BOWLING GREEN, Ky. (CN) – A youth sports publication claims the unauthorized use of its name in the 2016 movie “Spaceman” – featuring Josh Duhamel as drug-addicted former baseball pitcher Bill Lee – has tarnished its squeaky-clean image.
The Sporting Times, a magazine “dedicated to youth sports and, in particular, the role that sports play in strengthening our children, families, and communities,” says a trailer for the film included its trademarked logo without permission.
The publication sued Orion Pictures Inc., Metro-Goldwyn-Mayer Studios Inc., Rhino Films LLC, FilmBuff, and Gunpowder and Sky Distribution LLC in Bowling Green, Ky., federal court on Friday.
It says while “many other publications are also featured [in the trailer] … The Sporting Times is first in placement and the only readily identifiable publication.”

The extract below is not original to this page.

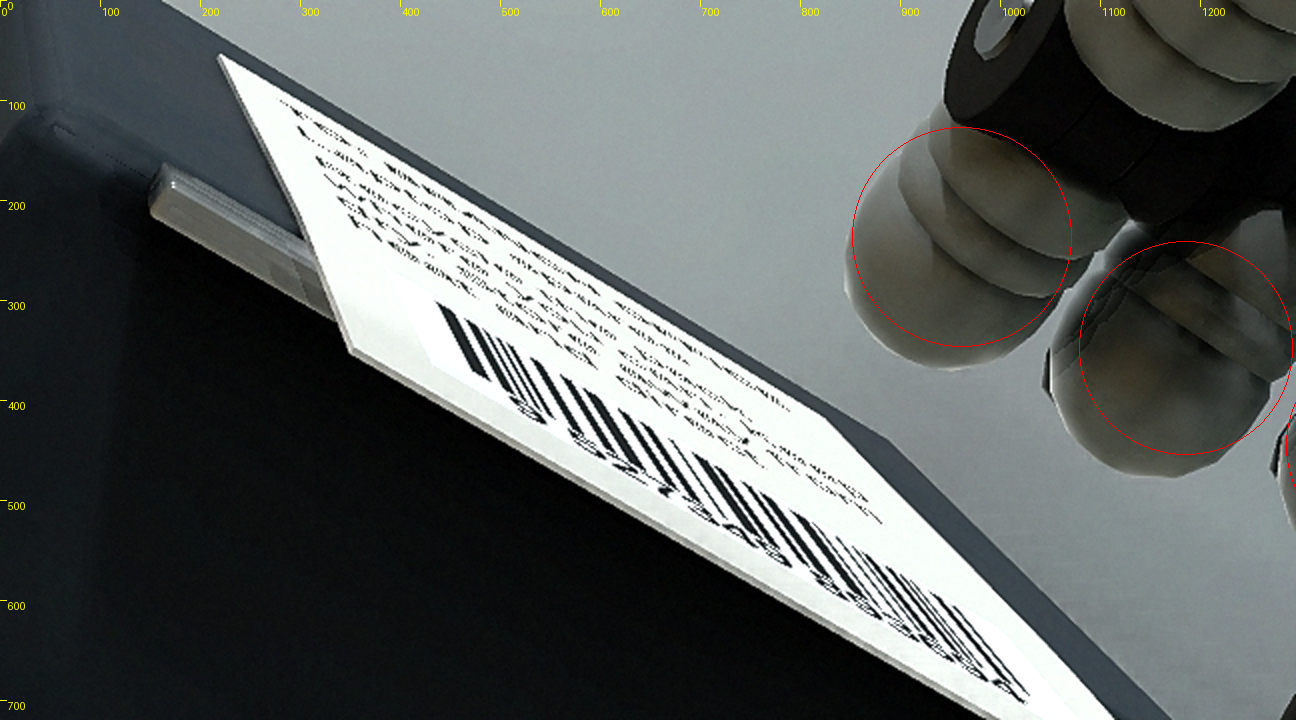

The film is a quasi-biography of former Major League Baseball left-handed pitcher Bill “Spaceman” Lee, who pitched for the Boston Red Sox from 1969 to 1978 and garnered just as much attention for his off-the-field behavior as he did for his in-game performances.
Lee was outspoken on many controversial issues, and once told reporters his use of marijuana made him “impervious to bus fumes” he encountered on the way to Fenway Park in Boston.
The Sporting Times says the trailer has “negatively portrayed [it] as a publication that venerates and promotes over-the-hill athletes with serious addiction problems – the sort of sensationalist story that it would by all means avoid as it is the antithesis of the clean cut girl or boy next door image it actively promotes.”
The lawsuit claims Orion and MGM were contacted about the infringement, but that the companies “in turn, implicated the various other defendants,” but have done nothing to remedy the situation.
According to the complaint, the film’s trailer garnered millions of views on numerous websites, and “on YouTube alone, the trailer was viewed approximately 2 million times.”
The Sporting Times LLC and Sporting Times Franchise LLC seek over $1.4 million in compensatory and punitive damages for alleged violations of the Lanham Act and commercial disparagement.
The magazine is represented by Clare Feler Cox of Lynch, Cox, Gilman, and Goodman in Louisville, Kentucky.
MGM declined to comment on the lawsuit.